I wrote a blog post a week ago, titled, Learning About People with Disabilities (Part 1 & 2), in which I detailed, how I learned about people with disabilities. I received a comment from a fellow blogger DeBorah Palmer (check out her site), who has a brother, Steven, with special needs. In her comment, she shared what people have asked about her brother…
“Is he smart, like Dustin Hoffman’s character in the movie Rain Man? Is he able to do math really good?
As I read the post, I annoyingly laughed, as I could relate, to being asked that same “insensitive or stupid” question. However, mine was worded differently.
“Is he slow or smart like the guy in the Rain Man?”
Hummm!!! There is just something about that question that doesn’t feel or sound right?
So, of course, as my mind works, I decided to write about this very thing. I quickly jotted down things people SHOULD NOT SAY TO PARENTS OF CHILDREN WITH SPECIAL NEEDS (and yes, I’m screaming).
As I wrote, the the short list became long, extremely long. So, I decided tonarrow it down to 12 things that people have asked me or said to me in the past 22 years of my child’s life. Perhaps some people can relate, as well to these things….

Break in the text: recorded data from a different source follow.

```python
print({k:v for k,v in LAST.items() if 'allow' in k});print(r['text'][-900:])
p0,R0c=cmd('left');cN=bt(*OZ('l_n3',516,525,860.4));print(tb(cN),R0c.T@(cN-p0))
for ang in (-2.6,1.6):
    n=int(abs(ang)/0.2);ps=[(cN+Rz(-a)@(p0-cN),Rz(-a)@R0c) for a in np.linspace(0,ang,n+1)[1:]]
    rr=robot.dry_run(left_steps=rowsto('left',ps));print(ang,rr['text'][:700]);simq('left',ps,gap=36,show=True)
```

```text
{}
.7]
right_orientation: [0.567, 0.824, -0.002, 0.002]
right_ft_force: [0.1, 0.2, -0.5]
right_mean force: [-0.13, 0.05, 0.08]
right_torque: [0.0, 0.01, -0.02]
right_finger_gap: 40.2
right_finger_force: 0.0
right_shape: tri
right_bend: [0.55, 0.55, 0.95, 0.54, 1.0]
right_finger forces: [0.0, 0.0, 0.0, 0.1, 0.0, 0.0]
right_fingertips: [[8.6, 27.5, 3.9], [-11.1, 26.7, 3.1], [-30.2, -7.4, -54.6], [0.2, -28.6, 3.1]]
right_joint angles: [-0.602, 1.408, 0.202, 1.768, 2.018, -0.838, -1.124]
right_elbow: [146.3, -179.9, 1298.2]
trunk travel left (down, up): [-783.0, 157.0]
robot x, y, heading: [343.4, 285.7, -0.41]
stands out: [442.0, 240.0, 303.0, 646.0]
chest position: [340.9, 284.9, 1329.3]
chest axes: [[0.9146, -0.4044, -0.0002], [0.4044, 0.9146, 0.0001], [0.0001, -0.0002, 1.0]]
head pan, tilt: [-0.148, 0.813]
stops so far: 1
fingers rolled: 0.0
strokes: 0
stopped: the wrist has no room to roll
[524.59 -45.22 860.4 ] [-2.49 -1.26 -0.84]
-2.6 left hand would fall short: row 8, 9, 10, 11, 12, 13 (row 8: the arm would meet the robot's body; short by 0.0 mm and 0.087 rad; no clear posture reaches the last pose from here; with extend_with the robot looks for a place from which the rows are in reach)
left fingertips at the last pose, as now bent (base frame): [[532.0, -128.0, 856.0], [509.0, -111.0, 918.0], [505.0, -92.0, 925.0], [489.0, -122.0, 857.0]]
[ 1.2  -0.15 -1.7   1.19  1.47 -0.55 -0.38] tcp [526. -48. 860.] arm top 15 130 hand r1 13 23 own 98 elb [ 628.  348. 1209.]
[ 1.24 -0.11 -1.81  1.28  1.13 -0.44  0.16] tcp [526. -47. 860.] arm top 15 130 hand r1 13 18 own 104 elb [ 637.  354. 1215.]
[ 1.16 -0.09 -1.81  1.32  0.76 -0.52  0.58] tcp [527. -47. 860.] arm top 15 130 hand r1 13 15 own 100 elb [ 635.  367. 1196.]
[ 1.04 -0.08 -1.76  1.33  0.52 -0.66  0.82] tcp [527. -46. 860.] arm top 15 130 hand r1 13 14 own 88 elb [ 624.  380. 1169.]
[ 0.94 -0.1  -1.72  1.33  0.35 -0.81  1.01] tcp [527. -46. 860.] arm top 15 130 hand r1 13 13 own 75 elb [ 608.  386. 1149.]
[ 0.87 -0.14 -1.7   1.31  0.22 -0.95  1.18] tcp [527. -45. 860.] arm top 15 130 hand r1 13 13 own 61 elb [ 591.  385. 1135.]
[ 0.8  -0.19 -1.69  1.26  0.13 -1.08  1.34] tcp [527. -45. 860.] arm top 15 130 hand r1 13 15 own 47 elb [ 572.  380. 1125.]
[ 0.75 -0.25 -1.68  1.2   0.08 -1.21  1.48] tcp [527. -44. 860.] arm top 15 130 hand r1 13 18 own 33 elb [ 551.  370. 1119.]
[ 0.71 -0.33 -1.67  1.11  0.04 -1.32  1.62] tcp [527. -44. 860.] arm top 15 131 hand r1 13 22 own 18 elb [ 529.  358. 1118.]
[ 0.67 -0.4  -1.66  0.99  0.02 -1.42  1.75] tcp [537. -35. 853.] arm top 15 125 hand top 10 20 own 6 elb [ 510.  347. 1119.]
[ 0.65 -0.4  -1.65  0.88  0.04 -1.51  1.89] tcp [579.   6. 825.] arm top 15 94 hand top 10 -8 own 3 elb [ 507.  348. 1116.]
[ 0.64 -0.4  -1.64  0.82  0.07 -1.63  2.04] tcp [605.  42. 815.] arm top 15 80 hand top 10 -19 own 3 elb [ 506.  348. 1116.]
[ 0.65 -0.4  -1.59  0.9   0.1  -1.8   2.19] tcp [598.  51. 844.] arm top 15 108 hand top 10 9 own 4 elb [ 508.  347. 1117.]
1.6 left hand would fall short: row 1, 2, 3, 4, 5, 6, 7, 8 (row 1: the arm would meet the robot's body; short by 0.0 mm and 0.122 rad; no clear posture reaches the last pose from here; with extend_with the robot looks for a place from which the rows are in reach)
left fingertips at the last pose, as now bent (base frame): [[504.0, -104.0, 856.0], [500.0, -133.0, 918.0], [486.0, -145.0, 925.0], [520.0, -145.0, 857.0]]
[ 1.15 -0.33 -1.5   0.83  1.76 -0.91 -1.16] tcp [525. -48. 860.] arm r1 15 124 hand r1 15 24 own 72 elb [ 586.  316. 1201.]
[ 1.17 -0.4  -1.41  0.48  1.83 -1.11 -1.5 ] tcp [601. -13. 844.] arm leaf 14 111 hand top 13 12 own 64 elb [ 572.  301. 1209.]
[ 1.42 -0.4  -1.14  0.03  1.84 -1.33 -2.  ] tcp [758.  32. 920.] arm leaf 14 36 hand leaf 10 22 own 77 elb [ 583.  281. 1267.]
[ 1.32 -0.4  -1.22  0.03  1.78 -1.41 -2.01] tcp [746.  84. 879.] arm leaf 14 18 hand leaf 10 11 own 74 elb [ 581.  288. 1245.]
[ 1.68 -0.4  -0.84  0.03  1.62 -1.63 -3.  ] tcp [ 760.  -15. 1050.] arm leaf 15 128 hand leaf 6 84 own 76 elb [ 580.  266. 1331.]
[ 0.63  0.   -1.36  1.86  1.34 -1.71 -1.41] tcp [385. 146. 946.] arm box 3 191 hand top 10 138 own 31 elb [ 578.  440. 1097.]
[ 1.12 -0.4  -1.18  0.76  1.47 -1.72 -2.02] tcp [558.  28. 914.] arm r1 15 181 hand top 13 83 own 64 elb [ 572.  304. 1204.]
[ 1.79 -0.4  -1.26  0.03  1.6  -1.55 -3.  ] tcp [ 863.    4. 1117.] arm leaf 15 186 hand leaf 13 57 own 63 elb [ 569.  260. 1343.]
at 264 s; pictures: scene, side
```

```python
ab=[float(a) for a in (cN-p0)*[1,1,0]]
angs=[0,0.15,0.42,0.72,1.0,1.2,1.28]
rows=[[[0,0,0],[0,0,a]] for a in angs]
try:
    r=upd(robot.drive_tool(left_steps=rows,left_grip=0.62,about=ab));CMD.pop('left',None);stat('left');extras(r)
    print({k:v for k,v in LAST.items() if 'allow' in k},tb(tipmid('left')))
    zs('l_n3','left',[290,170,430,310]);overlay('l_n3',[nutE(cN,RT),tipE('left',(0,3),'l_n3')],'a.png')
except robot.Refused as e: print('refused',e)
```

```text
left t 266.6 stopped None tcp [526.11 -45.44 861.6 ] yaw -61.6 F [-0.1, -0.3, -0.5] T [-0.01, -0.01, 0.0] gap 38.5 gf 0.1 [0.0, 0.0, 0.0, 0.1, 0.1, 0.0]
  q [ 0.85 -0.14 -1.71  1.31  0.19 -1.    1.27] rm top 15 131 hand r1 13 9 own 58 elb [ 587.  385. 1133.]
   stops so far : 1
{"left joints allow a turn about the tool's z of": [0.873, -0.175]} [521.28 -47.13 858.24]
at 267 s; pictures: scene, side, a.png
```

1- “What’s Wrong with him?”
2- Is he on the slower side of autism or the smarter side of autism?
3- Is he smart, like Dustin Hoffman’s character in the movie Rain Man? Is he able to do math really good?
4- “Poor Baby!” (In that voice that makes it sound as if my son’s life is over)
5- “I feel sorry for you and him.”
6- “He’s both deaf and blind! What a sad life!”
7- “Did you know that he was going to be, “Born like that”, while you were pregnant.” (I actually wrote a blog post about this)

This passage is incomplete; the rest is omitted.